The Minneapolis, St Paul and Sault Ste Marie Railroad


I've been wondering about the relationship between towns in Stearns Co and the Buckman/Pierz area...how come Sands and Jansons lived in both places?

  Sure, there's good soil in both areas...and there were Germans throughout the area.  We know immigrants tended to settle near their countryfolk, but it wasn't as town-for-town as you'd expect (like a mass migration from Oberschlag to Buckman, for instance).
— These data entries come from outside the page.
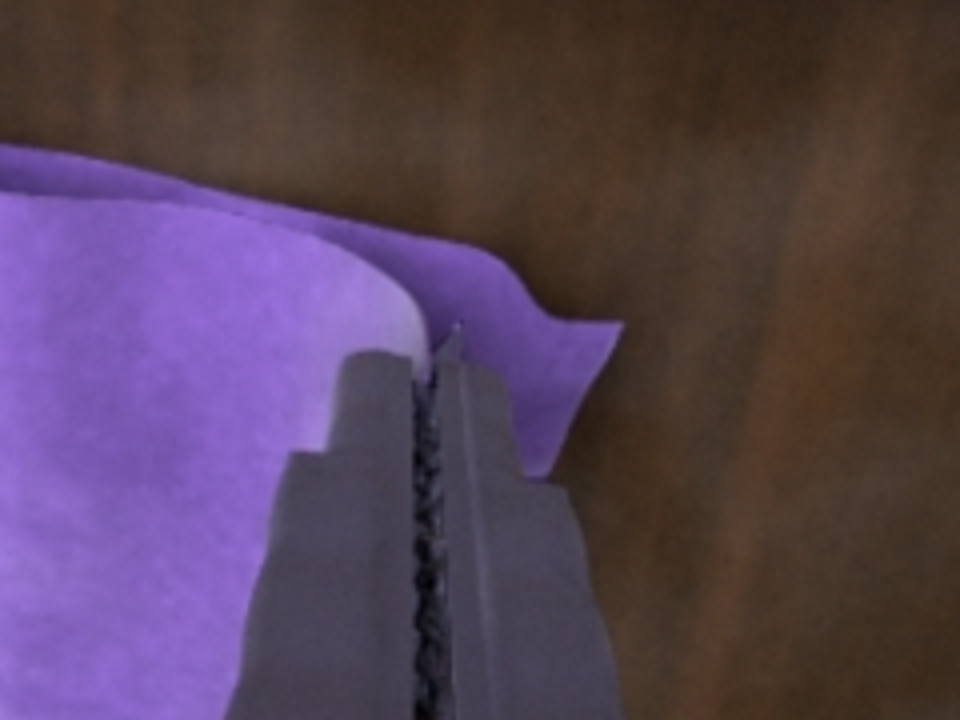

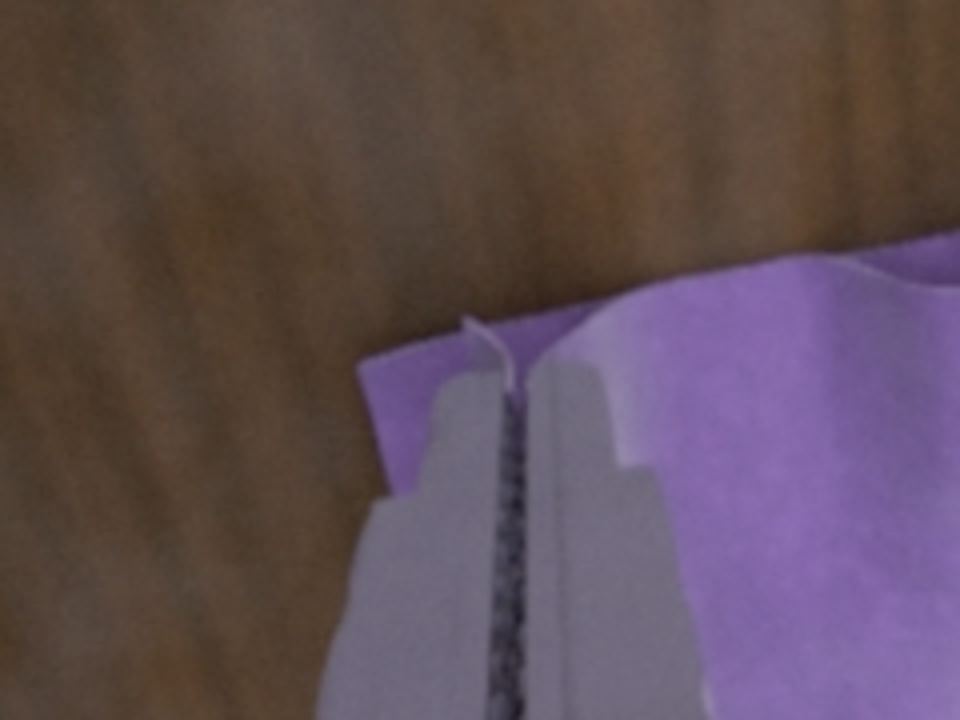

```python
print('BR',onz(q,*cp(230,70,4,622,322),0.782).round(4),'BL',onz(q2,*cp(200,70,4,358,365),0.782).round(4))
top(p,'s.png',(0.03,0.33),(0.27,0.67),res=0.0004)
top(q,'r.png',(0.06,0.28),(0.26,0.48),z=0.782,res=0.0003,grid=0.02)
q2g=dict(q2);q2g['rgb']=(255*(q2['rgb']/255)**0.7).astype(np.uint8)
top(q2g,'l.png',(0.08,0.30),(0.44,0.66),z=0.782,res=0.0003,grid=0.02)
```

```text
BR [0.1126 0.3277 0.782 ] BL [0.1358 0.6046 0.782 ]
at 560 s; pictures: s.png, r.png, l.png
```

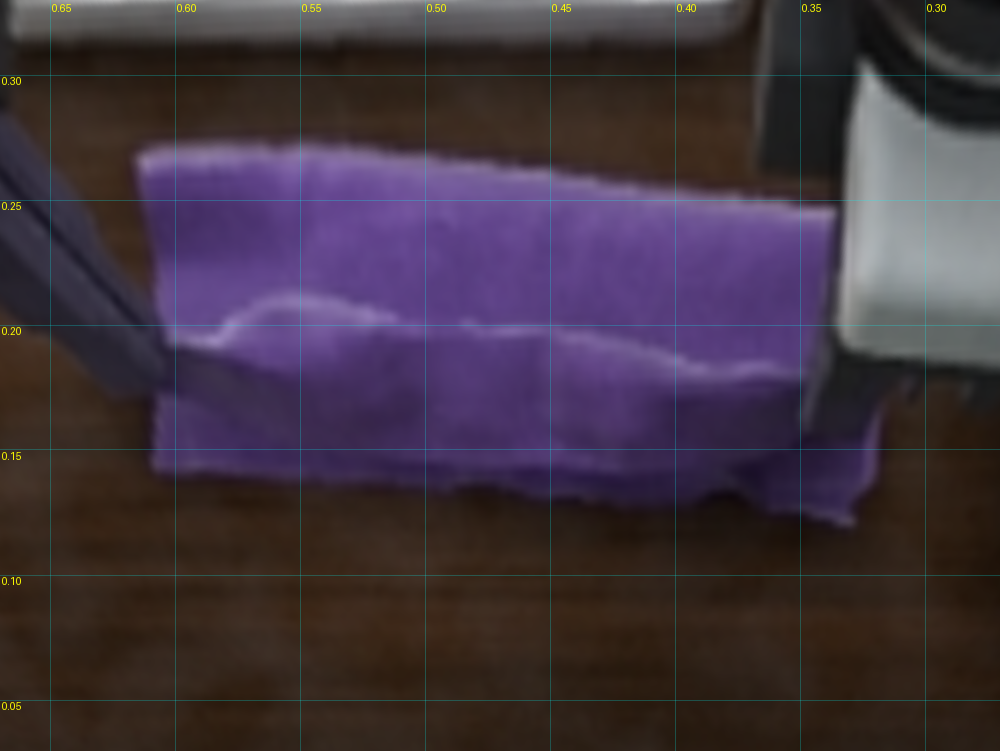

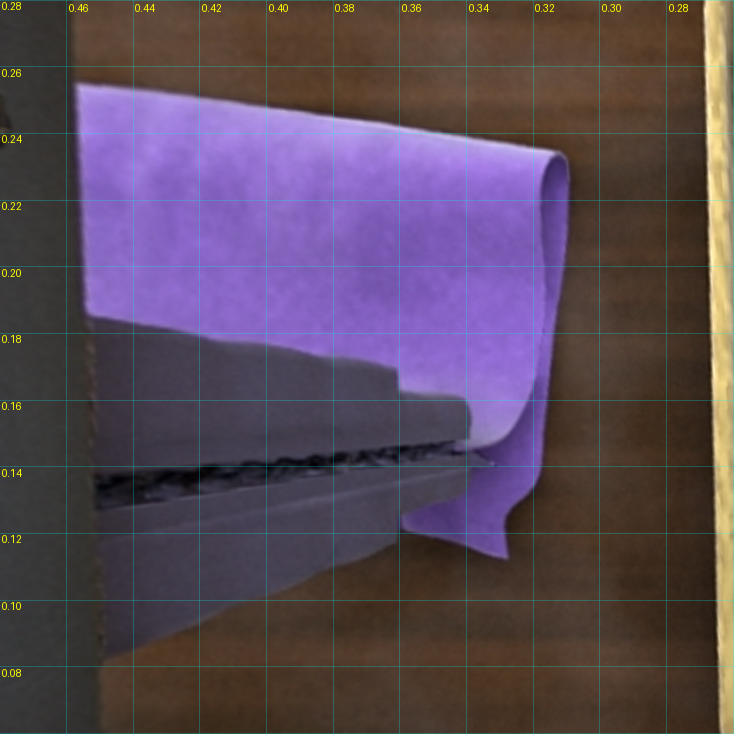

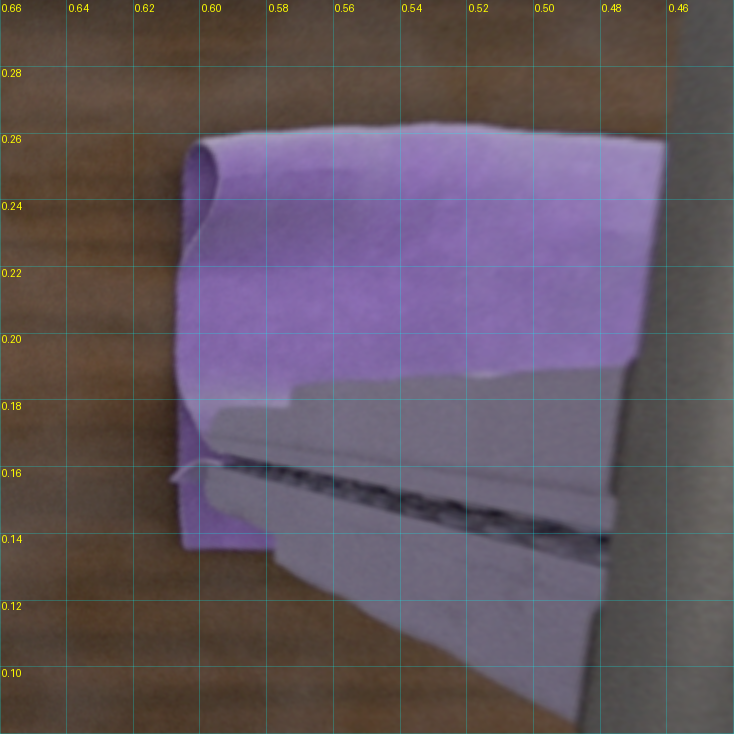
If the earlier settlers spoke German, "das ist gut genug". 

My GGGrandfather, Peter Sand, eventually settled in Le Sauk township, but his brothers homesteaded in Grove and Oak townships to the west.  Looking at the plat maps from 1925, Grove township had Sands, Fuchs, Welles, Meyers, Kulzers and Terhaars who owned land near Meire Grove and Greenwald.  In Oak township (New Munich and Freeport), Sand, Welle, Terhaar, Thielen, Metzger and Sebastian Janson had farms.  Albany township shows Schwinghammers, Eibensteiners and Fuchs;  Krain township: Math and John Muyres.



(A small digression..lol:
  Larry found this cool academic study  of the Sauk Valley, if you're interested.    On the map below, the blue lines encompass the Sauk River valley, a particularly German area of Minnesota.  It became a much-studied enclave because German ethics and traditions lasted there much longer than in other predominantly German areas of Minnesota.  ◄This excerpt talks about why the Sauk valley appealed to them.



BUT, back to the connection between New Munich and Buckman--it was the railroad!  The Soo line was direct, cheap, and much faster than horse and wagon.  Most likely, every train had a passenger car or two, in both directions. Visiting (and helping out) would have been "relatively" easy, while the distance kept things cordial.